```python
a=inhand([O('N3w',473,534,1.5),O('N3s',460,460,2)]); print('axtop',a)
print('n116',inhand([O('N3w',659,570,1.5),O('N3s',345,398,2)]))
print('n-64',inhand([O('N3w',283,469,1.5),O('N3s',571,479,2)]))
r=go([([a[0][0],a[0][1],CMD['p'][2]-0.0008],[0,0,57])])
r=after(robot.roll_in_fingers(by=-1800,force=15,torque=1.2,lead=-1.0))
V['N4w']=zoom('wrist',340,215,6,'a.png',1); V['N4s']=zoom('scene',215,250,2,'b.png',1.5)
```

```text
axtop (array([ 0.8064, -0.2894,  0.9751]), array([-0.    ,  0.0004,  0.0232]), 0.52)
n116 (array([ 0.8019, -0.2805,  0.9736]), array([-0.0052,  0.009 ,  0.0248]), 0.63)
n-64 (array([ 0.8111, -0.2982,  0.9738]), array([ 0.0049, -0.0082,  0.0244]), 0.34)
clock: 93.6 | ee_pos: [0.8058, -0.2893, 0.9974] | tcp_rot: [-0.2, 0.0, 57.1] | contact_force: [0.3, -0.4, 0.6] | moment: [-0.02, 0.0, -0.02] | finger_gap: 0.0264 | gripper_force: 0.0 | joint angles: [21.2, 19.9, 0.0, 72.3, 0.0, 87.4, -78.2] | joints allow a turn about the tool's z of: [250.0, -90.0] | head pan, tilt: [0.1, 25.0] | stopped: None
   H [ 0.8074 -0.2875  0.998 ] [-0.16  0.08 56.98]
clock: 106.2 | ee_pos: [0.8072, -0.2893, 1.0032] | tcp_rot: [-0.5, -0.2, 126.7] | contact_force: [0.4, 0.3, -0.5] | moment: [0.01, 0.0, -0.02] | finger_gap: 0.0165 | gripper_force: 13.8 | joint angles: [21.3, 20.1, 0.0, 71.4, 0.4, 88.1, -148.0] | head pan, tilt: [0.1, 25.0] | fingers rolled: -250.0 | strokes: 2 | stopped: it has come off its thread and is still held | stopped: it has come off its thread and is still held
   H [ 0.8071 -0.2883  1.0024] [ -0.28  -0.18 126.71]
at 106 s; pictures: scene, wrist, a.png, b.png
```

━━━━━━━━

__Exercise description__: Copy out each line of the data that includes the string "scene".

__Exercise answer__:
V['N4w']=zoom('wrist',340,215,6,'a.png',1); V['N4s']=zoom('scene',215,250,2,'b.png',1.5)
at 106 s; pictures: scene, wrist, a.png, b.png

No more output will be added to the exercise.